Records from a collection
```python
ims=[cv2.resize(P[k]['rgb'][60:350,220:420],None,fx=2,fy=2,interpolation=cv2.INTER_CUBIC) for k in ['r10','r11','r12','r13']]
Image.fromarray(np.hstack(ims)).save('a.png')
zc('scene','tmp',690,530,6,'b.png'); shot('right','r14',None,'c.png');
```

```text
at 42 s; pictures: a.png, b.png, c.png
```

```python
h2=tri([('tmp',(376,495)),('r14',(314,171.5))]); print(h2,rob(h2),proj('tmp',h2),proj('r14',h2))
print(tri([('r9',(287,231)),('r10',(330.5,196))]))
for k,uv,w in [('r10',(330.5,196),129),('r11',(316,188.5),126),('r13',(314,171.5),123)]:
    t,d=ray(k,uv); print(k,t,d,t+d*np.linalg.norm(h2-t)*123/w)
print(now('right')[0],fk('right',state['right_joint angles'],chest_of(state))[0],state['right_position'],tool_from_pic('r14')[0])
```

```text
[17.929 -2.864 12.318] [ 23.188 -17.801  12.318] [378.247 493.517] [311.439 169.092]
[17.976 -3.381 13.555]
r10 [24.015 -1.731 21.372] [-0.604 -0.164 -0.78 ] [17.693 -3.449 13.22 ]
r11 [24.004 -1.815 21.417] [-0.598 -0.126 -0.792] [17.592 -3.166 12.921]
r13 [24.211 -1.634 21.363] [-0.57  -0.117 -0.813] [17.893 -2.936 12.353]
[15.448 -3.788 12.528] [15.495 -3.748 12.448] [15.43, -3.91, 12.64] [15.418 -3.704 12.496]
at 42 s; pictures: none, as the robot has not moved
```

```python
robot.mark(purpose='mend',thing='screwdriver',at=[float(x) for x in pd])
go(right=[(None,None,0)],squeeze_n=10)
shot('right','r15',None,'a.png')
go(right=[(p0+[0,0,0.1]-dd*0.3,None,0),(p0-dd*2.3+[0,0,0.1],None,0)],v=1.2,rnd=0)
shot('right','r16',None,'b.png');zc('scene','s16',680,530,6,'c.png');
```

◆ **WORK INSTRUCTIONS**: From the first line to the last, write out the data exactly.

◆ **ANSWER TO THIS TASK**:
```python
ims=[cv2.resize(P[k]['rgb'][60:350,220:420],None,fx=2,fy=2,interpolation=cv2.INTER_CUBIC) for k in ['r10','r11','r12','r13']]
Image.fromarray(np.hstack(ims)).save('a.png')
zc('scene','tmp',690,530,6,'b.png'); shot('right','r14',None,'c.png');
```

```text
at 42 s; pictures: a.png, b.png, c.png
```

```python
h2=tri([('tmp',(376,495)),('r14',(314,171.5))]); print(h2,rob(h2),proj('tmp',h2),proj('r14',h2))
print(tri([('r9',(287,231)),('r10',(330.5,196))]))
for k,uv,w in [('r10',(330.5,196),129),('r11',(316,188.5),126),('r13',(314,171.5),123)]:
    t,d=ray(k,uv); print(k,t,d,t+d*np.linalg.norm(h2-t)*123/w)
print(now('right')[0],fk('right',state['right_joint angles'],chest_of(state))[0],state['right_position'],tool_from_pic('r14')[0])
```

```text
[17.929 -2.864 12.318] [ 23.188 -17.801  12.318] [378.247 493.517] [311.439 169.092]
[17.976 -3.381 13.555]
r10 [24.015 -1.731 21.372] [-0.604 -0.164 -0.78 ] [17.693 -3.449 13.22 ]
r11 [24.004 -1.815 21.417] [-0.598 -0.126 -0.792] [17.592 -3.166 12.921]
r13 [24.211 -1.634 21.363] [-0.57  -0.117 -0.813] [17.893 -2.936 12.353]
[15.448 -3.788 12.528] [15.495 -3.748 12.448] [15.43, -3.91, 12.64] [15.418 -3.704 12.496]
at 42 s; pictures: none, as the robot has not moved
```

```python
robot.mark(purpose='mend',thing='screwdriver',at=[float(x) for x in pd])
go(right=[(None,None,0)],squeeze_n=10)
shot('right','r15',None,'a.png')
go(right=[(p0+[0,0,0.1]-dd*0.3,None,0),(p0-dd*2.3+[0,0,0.1],None,0)],v=1.2,rnd=0)
shot('right','r16',None,'b.png');zc('scene','s16',680,530,6,'c.png');
```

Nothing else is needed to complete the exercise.